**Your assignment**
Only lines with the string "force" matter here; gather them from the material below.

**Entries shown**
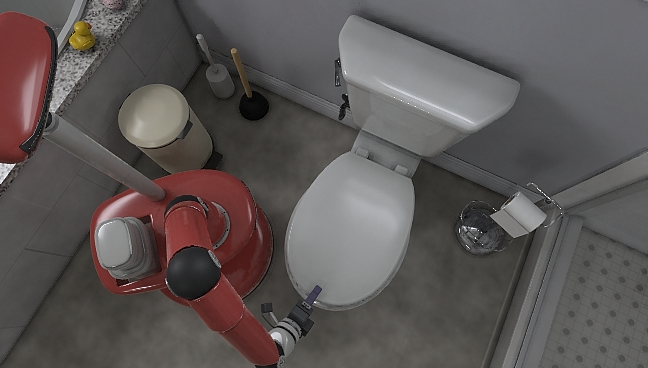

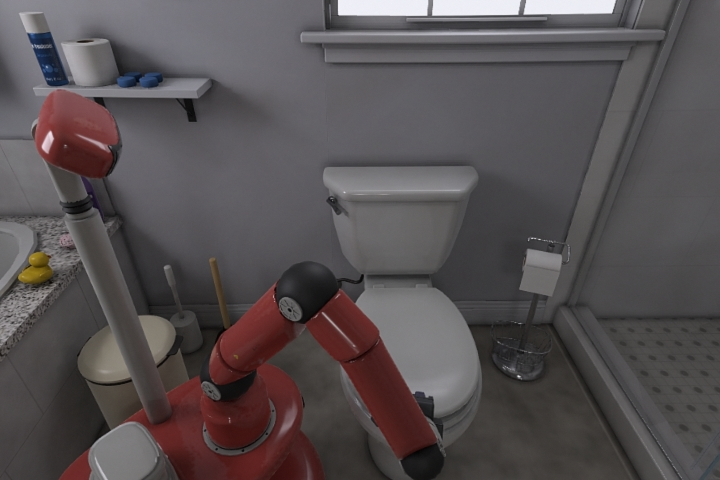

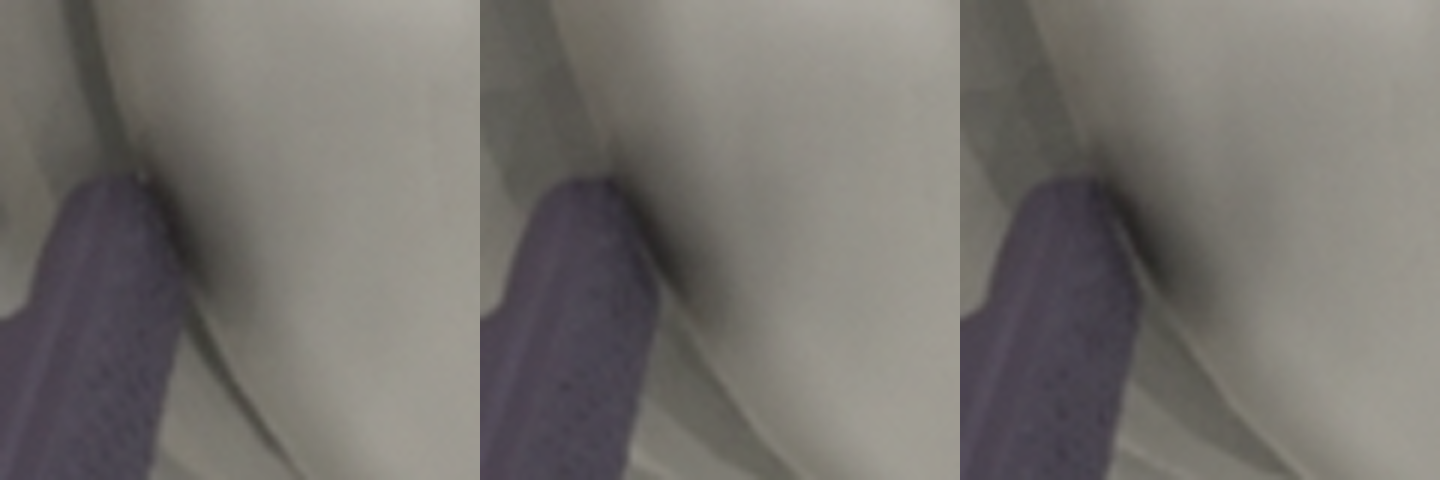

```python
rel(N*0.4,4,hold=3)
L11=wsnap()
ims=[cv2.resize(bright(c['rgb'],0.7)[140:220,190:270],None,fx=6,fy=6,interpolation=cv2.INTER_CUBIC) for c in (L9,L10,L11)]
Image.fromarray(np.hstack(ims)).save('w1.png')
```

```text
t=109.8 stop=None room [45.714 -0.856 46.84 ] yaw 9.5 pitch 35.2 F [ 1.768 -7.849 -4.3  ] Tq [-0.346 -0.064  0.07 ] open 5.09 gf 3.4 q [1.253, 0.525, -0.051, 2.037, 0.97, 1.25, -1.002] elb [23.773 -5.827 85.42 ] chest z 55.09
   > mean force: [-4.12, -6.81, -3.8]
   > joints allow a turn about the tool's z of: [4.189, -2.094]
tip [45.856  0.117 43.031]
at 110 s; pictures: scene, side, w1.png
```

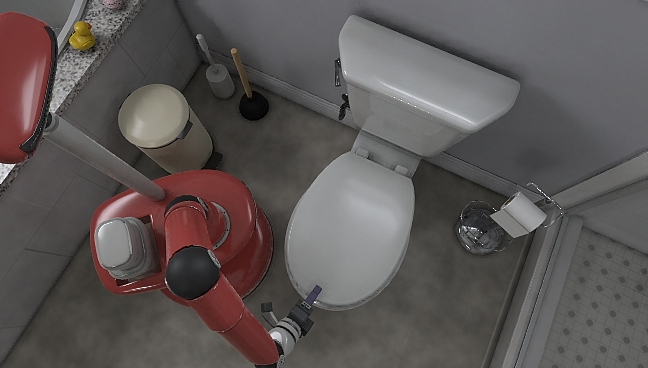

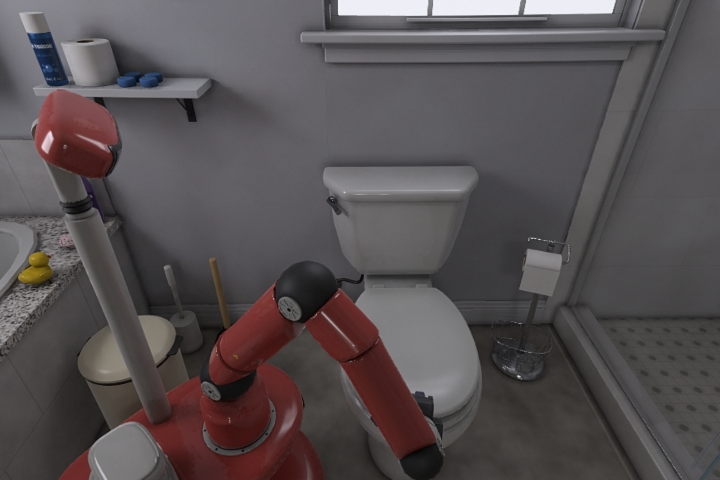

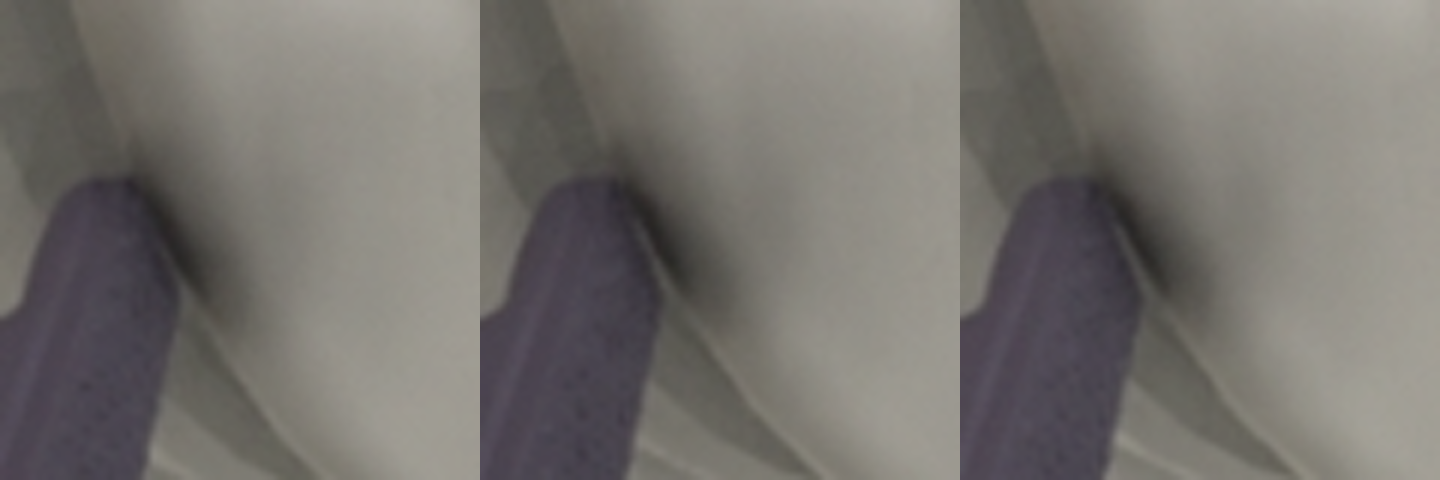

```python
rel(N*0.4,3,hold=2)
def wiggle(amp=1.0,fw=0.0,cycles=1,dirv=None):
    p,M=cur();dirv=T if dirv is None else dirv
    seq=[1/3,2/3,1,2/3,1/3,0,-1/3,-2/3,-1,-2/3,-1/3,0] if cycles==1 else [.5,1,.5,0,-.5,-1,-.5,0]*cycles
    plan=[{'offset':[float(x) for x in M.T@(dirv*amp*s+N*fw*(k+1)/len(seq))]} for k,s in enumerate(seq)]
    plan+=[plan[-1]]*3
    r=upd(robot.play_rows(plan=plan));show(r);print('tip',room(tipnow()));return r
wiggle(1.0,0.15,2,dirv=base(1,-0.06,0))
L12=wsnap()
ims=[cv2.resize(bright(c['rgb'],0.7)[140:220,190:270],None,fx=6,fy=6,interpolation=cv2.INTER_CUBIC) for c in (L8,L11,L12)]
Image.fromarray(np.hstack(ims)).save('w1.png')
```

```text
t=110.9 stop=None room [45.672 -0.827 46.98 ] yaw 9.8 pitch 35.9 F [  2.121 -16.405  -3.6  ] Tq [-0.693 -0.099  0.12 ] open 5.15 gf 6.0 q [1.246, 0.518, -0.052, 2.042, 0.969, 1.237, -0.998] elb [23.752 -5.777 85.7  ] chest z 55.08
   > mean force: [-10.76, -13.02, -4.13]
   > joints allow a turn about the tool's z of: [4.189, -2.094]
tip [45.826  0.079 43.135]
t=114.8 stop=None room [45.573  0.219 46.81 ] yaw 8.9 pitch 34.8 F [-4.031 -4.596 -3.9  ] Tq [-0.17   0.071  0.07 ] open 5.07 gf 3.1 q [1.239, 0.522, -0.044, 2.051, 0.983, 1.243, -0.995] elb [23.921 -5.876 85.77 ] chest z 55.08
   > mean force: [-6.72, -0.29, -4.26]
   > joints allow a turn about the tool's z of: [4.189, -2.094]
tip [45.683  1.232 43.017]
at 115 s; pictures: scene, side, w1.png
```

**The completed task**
   > mean force: [-4.12, -6.81, -3.8]
   > mean force: [-10.76, -13.02, -4.13]
   > mean force: [-6.72, -0.29, -4.26]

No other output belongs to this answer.